NOW THAT I’M BACK in northeast Washington, I’m reading daily about FEMA faux pas in the Spokane Spokesman-Review, about unfair preference to the middle-class victims of Hurricane Wilma in Florida, about claims and counterclaims of bureaucratic conflict in New Orleans. FEMA continues to get a bad rap. Though my personal experience might be a small sample to generalize from, I think the fault is in the design of the agency itself, and the lines of command. Somehow red tape and regulations have thrown up barriers to the delivery of services to those who need them most. 
     
I might not want to wear my FEMA shirt again until Halloween. But by writing about FEMA, the good and the not-so-good, I’ve exorcised some of those phantoms, and am ready to embrace the holidays.
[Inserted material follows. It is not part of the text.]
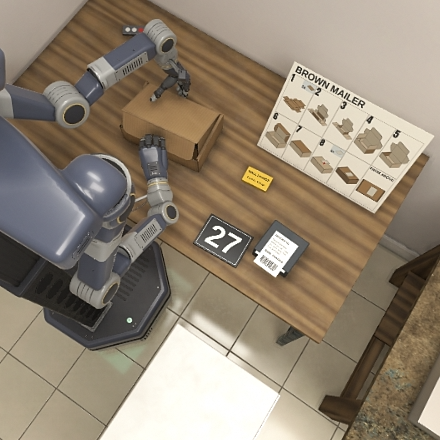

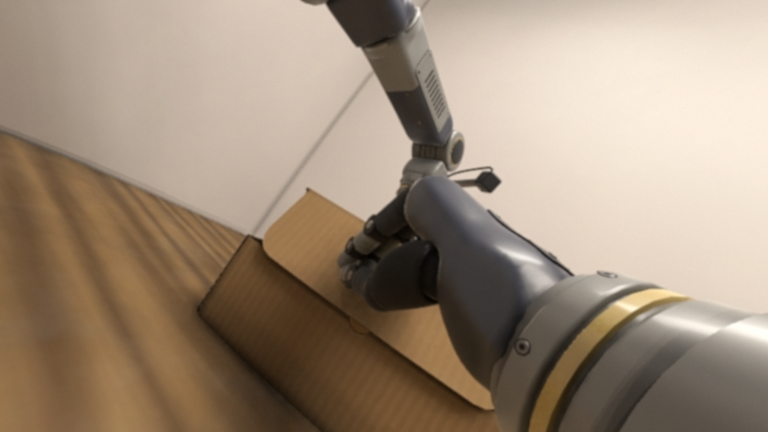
While Terri Elders was serving with the Crisis Corps she received word from the UCLA Alumni Association that she had been designated the recipient of their 2006 Community Service Award, to be bestowed by the Chancellor at an on-campus reception in June. In 2003 she received a Distinguished Alumna award from the UCLA School of Public Policy and Social Research and the UCLA Department of Social Welfare, largely because of her work with Peace Corps, both as a PCV and as staff. Because her Peace Corps work began in l987, after she had turned 50, she was also nominated last year for the Lillian Carter Award.